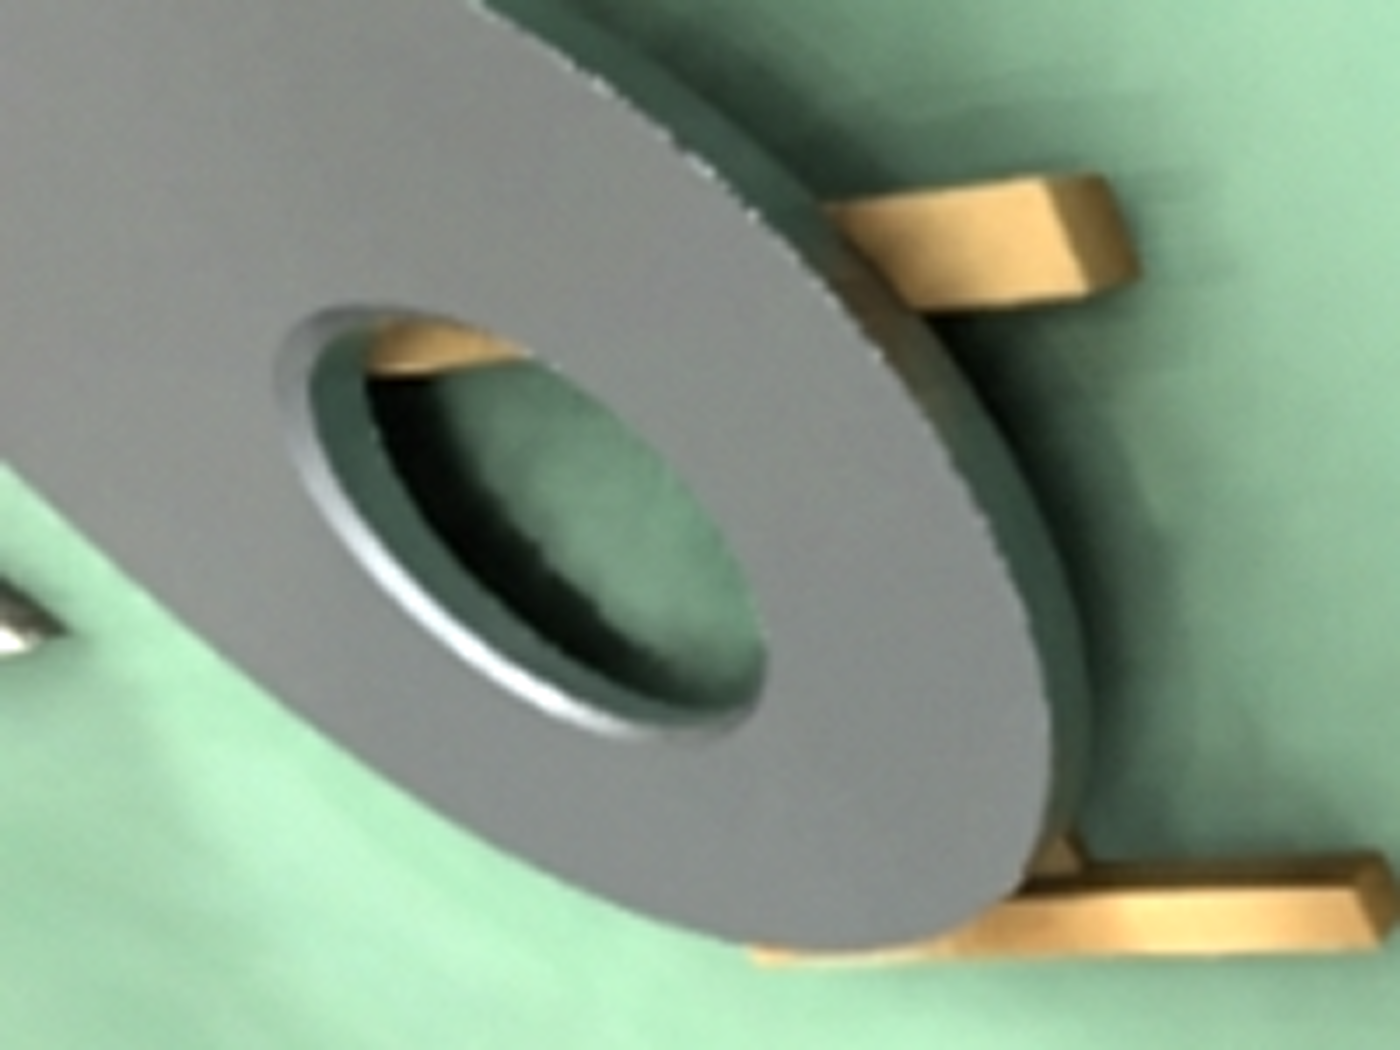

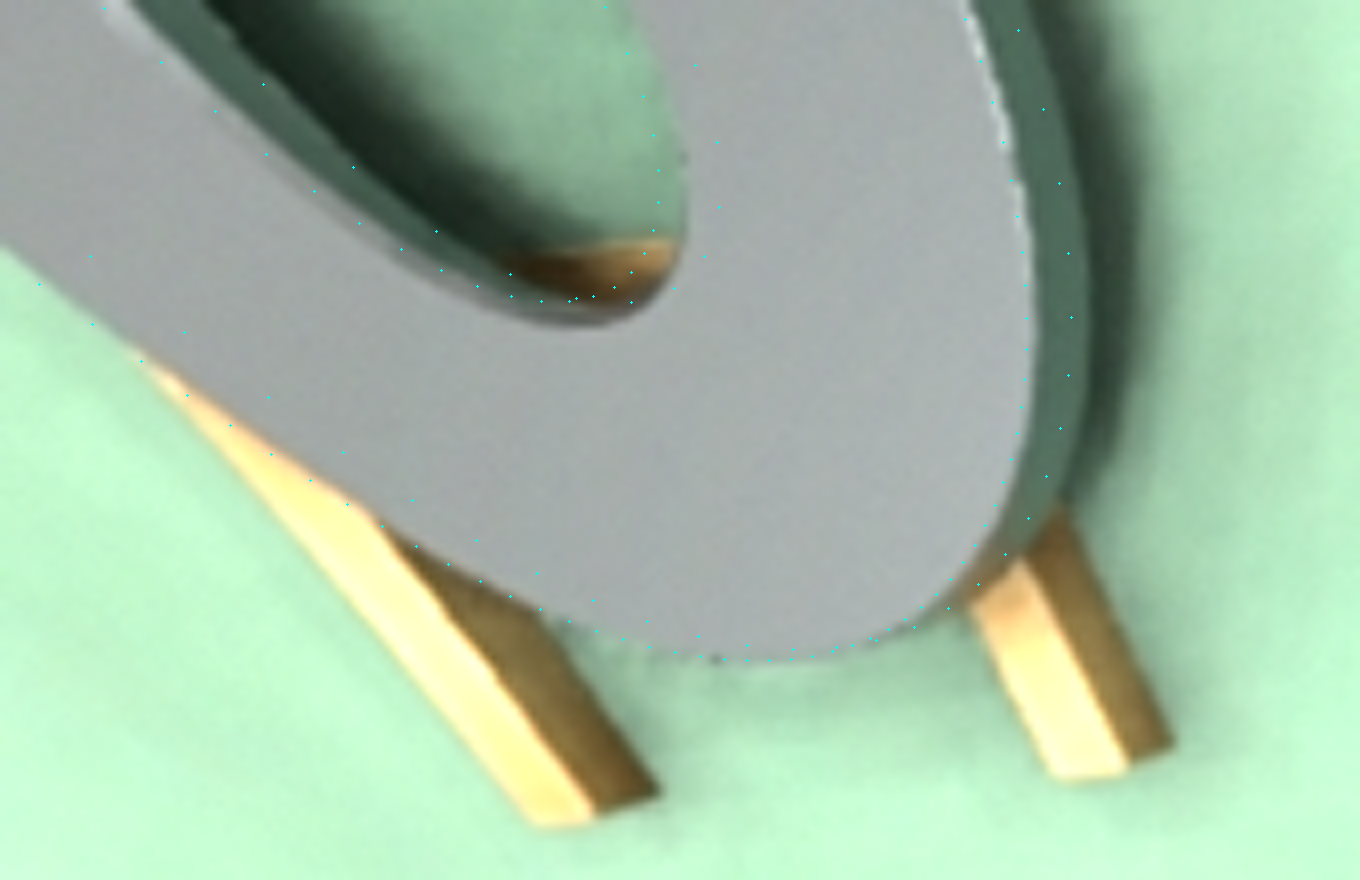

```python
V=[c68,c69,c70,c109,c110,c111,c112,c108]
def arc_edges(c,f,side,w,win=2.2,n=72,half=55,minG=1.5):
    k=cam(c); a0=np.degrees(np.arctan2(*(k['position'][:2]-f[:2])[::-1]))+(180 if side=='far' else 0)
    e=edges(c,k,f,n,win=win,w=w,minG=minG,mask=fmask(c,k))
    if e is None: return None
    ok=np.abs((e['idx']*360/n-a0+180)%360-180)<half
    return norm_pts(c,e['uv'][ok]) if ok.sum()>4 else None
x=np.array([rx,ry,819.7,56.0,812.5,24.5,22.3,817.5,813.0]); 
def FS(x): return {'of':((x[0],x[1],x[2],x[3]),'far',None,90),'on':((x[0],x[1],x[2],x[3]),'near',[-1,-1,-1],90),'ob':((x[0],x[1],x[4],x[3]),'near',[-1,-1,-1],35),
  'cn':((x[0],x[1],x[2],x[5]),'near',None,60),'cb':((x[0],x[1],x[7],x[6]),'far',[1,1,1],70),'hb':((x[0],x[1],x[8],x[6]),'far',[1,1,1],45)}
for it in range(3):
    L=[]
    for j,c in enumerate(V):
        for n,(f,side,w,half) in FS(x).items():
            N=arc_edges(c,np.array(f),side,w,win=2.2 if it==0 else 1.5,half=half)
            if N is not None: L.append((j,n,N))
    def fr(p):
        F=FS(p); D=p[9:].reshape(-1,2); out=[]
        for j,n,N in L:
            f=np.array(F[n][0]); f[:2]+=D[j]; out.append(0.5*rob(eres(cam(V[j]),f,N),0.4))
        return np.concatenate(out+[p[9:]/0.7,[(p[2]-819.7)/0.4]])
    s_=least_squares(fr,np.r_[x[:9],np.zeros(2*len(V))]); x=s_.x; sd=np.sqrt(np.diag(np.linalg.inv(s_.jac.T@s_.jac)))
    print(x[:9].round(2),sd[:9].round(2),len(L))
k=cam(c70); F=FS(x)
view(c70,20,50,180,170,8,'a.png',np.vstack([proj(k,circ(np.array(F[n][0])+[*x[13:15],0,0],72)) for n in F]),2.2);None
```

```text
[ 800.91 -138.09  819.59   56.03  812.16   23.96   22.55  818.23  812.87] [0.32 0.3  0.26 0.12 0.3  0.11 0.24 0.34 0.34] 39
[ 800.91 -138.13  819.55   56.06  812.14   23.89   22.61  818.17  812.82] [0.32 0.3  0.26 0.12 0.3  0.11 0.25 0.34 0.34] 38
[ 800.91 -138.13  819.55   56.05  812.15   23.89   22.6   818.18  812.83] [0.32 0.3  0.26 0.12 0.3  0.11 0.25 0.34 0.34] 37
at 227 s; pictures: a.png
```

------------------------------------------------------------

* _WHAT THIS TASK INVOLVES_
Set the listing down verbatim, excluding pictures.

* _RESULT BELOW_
```python
V=[c68,c69,c70,c109,c110,c111,c112,c108]
def arc_edges(c,f,side,w,win=2.2,n=72,half=55,minG=1.5):
    k=cam(c); a0=np.degrees(np.arctan2(*(k['position'][:2]-f[:2])[::-1]))+(180 if side=='far' else 0)
    e=edges(c,k,f,n,win=win,w=w,minG=minG,mask=fmask(c,k))
    if e is None: return None
    ok=np.abs((e['idx']*360/n-a0+180)%360-180)<half
    return norm_pts(c,e['uv'][ok]) if ok.sum()>4 else None
x=np.array([rx,ry,819.7,56.0,812.5,24.5,22.3,817.5,813.0]); 
def FS(x): return {'of':((x[0],x[1],x[2],x[3]),'far',None,90),'on':((x[0],x[1],x[2],x[3]),'near',[-1,-1,-1],90),'ob':((x[0],x[1],x[4],x[3]),'near',[-1,-1,-1],35),
  'cn':((x[0],x[1],x[2],x[5]),'near',None,60),'cb':((x[0],x[1],x[7],x[6]),'far',[1,1,1],70),'hb':((x[0],x[1],x[8],x[6]),'far',[1,1,1],45)}
for it in range(3):
    L=[]
    for j,c in enumerate(V):
        for n,(f,side,w,half) in FS(x).items():
            N=arc_edges(c,np.array(f),side,w,win=2.2 if it==0 else 1.5,half=half)
            if N is not None: L.append((j,n,N))
    def fr(p):
        F=FS(p); D=p[9:].reshape(-1,2); out=[]
        for j,n,N in L:
            f=np.array(F[n][0]); f[:2]+=D[j]; out.append(0.5*rob(eres(cam(V[j]),f,N),0.4))
        return np.concatenate(out+[p[9:]/0.7,[(p[2]-819.7)/0.4]])
    s_=least_squares(fr,np.r_[x[:9],np.zeros(2*len(V))]); x=s_.x; sd=np.sqrt(np.diag(np.linalg.inv(s_.jac.T@s_.jac)))
    print(x[:9].round(2),sd[:9].round(2),len(L))
k=cam(c70); F=FS(x)
view(c70,20,50,180,170,8,'a.png',np.vstack([proj(k,circ(np.array(F[n][0])+[*x[13:15],0,0],72)) for n in F]),2.2);None
```

```text
[ 800.91 -138.09  819.59   56.03  812.16   23.96   22.55  818.23  812.87] [0.32 0.3  0.26 0.12 0.3  0.11 0.24 0.34 0.34] 39
[ 800.91 -138.13  819.55   56.06  812.14   23.89   22.61  818.17  812.82] [0.32 0.3  0.26 0.12 0.3  0.11 0.25 0.34 0.34] 38
[ 800.91 -138.13  819.55   56.05  812.15   23.89   22.6   818.18  812.83] [0.32 0.3  0.26 0.12 0.3  0.11 0.25 0.34 0.34] 37
at 227 s; pictures: a.png
```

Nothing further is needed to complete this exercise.